One brief conversation with Jen and Keeley’d learned more about Owen than she’d ever known.
She worked her tables, chatted with customers, delivered orders, all the while mulling over the knowledge Owen had a house he’d never mentioned, and that he was remodeling.
Actually, there was no reason he should’ve told her, but it seemed important somehow. Also, his grandparents had lived in Sisters. She thought he’d been new in town when he’d bought Easy Money a couple years back, but grandparents meant family connections. She wondered if he’d visited as a boy.
Keeley didn’t want to attribute the evening dragging to Owen’s absence. Add in her dad’s disease, and she was feeling a little down. A rarity for her.
When the last customer left a half hour before closing, Jen texted Owen, who replied they could close early.

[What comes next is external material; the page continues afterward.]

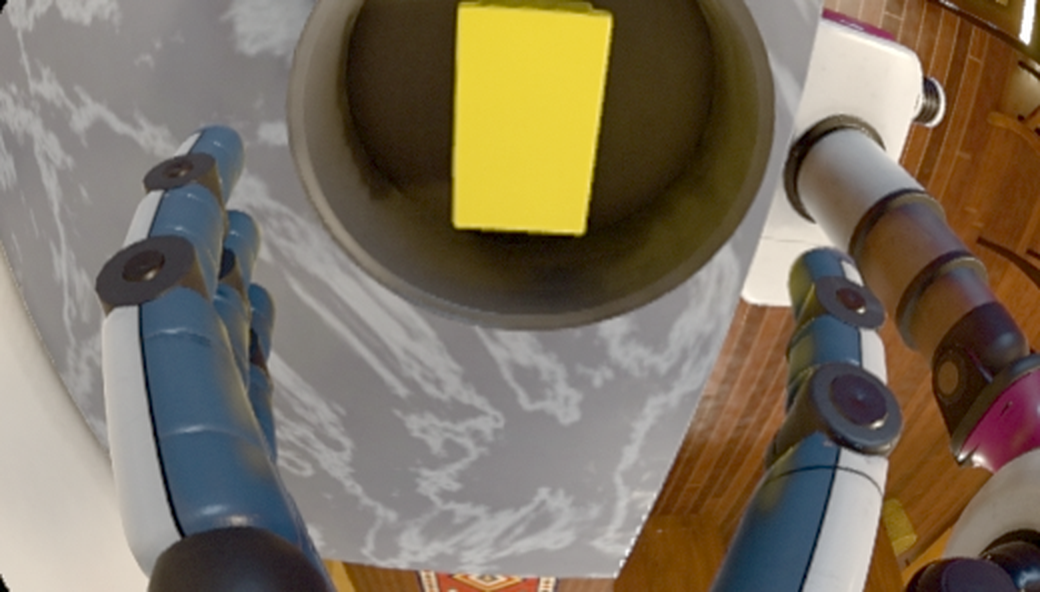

Jen sent Dion and Josie home, then she and Keeley finished the closing routine. They walked out together, Jen locking the door behind them. Owen’s Bronco was parked at the base of the stairs, indicating he’d returned sometime during the evening.
Jen’s car was near the door while Keeley had parked at the back of the lot where a row of pine trees grew along a fence. It’d been the only area available when she’d arrived.
Lights were strung from tree to tree to illuminate the parking spaces. Jen started up her little Mazda and backed up, lowering the passenger window. Keeley fished around in her purse, searching for her keys and phone, chiding herself for not having them in her hand before leaving the bar.
“You good?” Jen peered through the window. Keeley knew Jen was meeting up with her boyfriend so Keeley waved her away.
“Yeah, I’m fine. See you tomorrow.”
Jen drove off and Keeley continued across the parking lot, her hand still feeling around in her purse.
An indistinct sound brought her to a stop. She cocked her head and listened. A breeze whispered through the pines and it felt like the darkness from the moonless sky was closing in around her.
She shook off a feeling of unease. Until the sound repeated.
A footstep from near the back fence, then what sounded like something brushing against a tree trunk. It could be a raccoon or a skunk. Wild animals made their way into town all the time. But she didn’t think it was a raccoon or a skunk. It sounded like someone moving against the rough bark of a tree.
She felt her phone and she let out a relieved breath. Now her keys. She opened her purse wider and used the flashlight on herphone to search. They weren’t there. Her stomach sank. She’d probably left them in her locker.
When she’d come into the bar, she’d been chatting with Jen and not really paying attention, and rather than putting them in her bag she might’ve let them drop to the bottom of the locker.
Ugh. She’d have to bother Owen and ask him to unlock the door to Easy Money so she could check her locker.
The sound of a car passing on Main Street made a quiet whooshing sound. Footsteps sounded again, coming from behind her. She spun around thinking it might be Owen.
No one was there. Her gaze darted to the shadows around the trees, trying to locate the source of the sound, a difficulty with her heart pounding in her ears.
She’d reached her car, but without her keys she wasn’t going anywhere. She turned back to the bar and again heard furtive steps that stopped when she did.
Sisters was a safe place. People didn’t get accosted in parking lots. Though that was exactly what had had happened to Delaney in this very same parking lot shortly after Walker had returned to town.
She tapped the screen on her phone, putting it to her ear, slowly scanning her surroundings as she stepped back toward the building. The call was picked up on the first ring.
“Keeley, where are you?” Simply hearing Owen’s voice helped settle her.
“In the parking lot. It’s probably nothing, but I heard a noise and it scared me and I can’t find my keys.” She realized she was talking to a blank screen. He’d hung up on her.
She stared at her phone. What the heck?
A startled yelp escaped from her mouth when a form materialized from behind the tree she’d parked under. She barely registered the door of the upstairs apartment crashing like it had been flung against the wall, her attention zeroed in on the young man edging toward her.
“Gimme your purse.”
Keeley jerked back. “What?”
“Your purse. Gimme your purse.” Wearing dark jeans and a black hoodie with a beanie pulled low over his eyes, he was shorter than her and rail thin.
He was young, no more than a teenager. He made a jabbing motion and she gasped when light gleamed dully off a short-bladed knife gripped in his right hand.